Mr Donohoe:  Can I just say to you that, in these circumstances, it seems strange that you are not in a position to be able to give us, today, a figure, if the Government of that administration was able to put it within the Red Book. Why; what is the difference?


  389.  Mr Rowlands has given us an indication.
  (Mr Rowlands)  I have tried to be helpful. Can we reflect on that and if we want to say to you more we will do.

Chairman:  Yes; because Mr Rowlands has given us an indication, which even the most stupid of us can probably pick up.

Mr O'Brien

  390.  Can I go back to the question of the Highways Agency, and could you tell me, in the current year, 1998-99, how much they will be spending on the national roads network and how much will they be spending on maintaining the existing system? Would I be fair in saying there is a capital and a revenue input there, and, if there is, could you tell me both the charges?
  (Mr Brearley)  I will give you some figures, if I may. There is a figure, in Figure 8.a, on page 62 of the Report, for 1998-99 National Roads, £1,349,000,000, (one billion, 349 million) as a grand total.

  391.  That is capital, is it?
  (Mr Brearley)  No, that is both capital and current.

  392.  How much of that then would be revenue?
  (Mr Brearley)  Can I split it down, first of all, into maintenance, which is about £650 million of that total, of which itself about £285 million is capital maintenance and £175 million is routine current account maintenance, so to speak. Something like £150 million is for the renewal of bridges, which is capital expenditure, really, and then there is about £40 million which is things like the electricity for the street-lights, other equivalent expenditure, which is current expenditure, pretty largely, so it splits into both; and that is all maintenance that I have been talking about there. And then there is something of the order of £562 million for road infrastructure improvements, of which, that is all capital except the £114 million which is PFI payments for the DBFO schemes of the kind we were referring to earlier, inside that. And, finally, to get the total, there is about £140 million which is, as the Highways Agency say, making better use of the network, which is really small, capital expenditure, small schemes, junction improvements, and so on.

  393.  How much of that is spent on expanding the motorway system?
  (Mr Brearley)  I suppose, it is the infrastructure improvements, the larger road schemes, which are making the greatest contribution to that, which, ignoring the PFI payments, is of the order of £440 million this year, though, in fact, quite a bit of the `making better use' sum, which is junction improvements and lane improvements, small things of this kind, it is increasing the capacity of the network but not in sort of dramatic, one-off ways.

  394.  The £114 million that is spent through the PFI, that is all expanding the motorway, there is no maintenance in that, is there?
  (Mr Brearley)  Those are the payments for the DBFO schemes and the routes that were involved in those, so the sums of money are remunerating the contractors, basically, both for the capital expenditure they have undertaken and the ongoing operating costs that they have got.
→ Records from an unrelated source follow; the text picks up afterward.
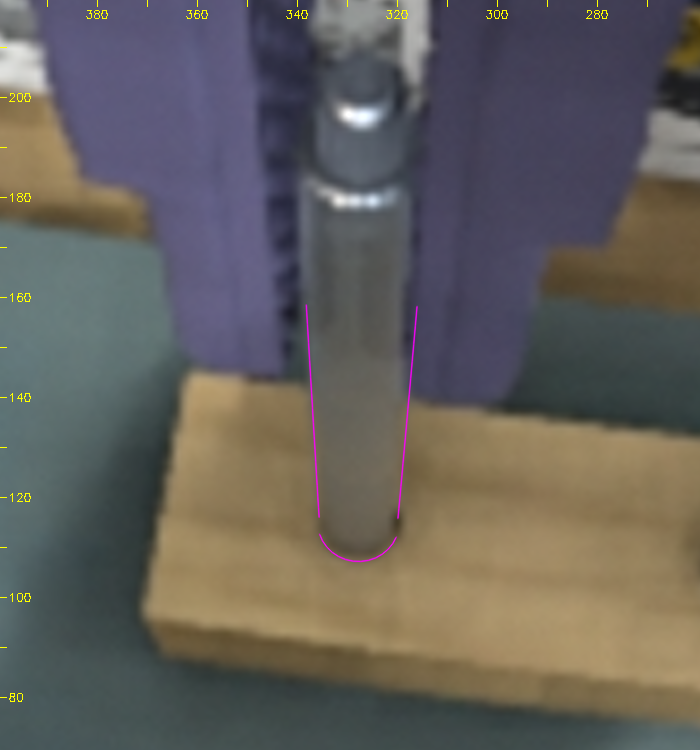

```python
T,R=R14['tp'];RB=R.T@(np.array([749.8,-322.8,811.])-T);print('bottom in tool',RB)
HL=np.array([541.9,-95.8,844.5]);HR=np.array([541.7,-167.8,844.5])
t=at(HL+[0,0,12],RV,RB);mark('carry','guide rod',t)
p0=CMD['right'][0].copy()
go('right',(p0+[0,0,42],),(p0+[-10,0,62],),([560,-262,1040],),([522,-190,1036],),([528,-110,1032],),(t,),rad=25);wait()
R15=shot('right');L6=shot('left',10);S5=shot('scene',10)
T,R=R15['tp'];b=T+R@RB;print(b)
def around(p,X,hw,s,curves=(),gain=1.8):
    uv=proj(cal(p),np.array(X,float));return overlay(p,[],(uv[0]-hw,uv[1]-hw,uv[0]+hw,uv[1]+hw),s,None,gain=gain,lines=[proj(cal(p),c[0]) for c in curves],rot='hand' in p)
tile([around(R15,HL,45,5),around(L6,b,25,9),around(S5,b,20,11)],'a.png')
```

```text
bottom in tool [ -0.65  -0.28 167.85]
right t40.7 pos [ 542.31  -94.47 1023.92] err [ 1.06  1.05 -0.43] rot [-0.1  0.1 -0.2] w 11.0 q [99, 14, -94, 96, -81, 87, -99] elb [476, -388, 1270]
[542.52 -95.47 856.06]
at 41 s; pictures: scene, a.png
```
  395.  Who is responsible for maintaining the roads built by PFI?
  (Mr Brearley)  The contractor.

  396.  They are; so it comes out of this?
  (Mr Brearley)  Yes.

  397.  What are those figures as a proportion of the total budget for highways and how does this compare with the previous two or three years?
  (Mr Brearley)  The £114 million compares with a total of about £1,350 million, as I say, so we are talking about something like 8 per cent. So that is that level of comparison. And this sum has, of course, been growing quite considerably in recent years, it was almost nothing at all only a few years ago, as more DBFO schemes have come on board.

  398.  But what is the total out of the Department's budget?
  (Mr Brearley)  The Department's budget, John, is?
  (Mr Ballard)  The total budget for the Department is about £12.5 billion in 1998-99.

  399.  And that is including the grants to local authorities, too, is it?
  (Mr Brearley)  No, actually, it is not; so it is about 1 per cent anyway of the grand Department's budget, to split it in that way.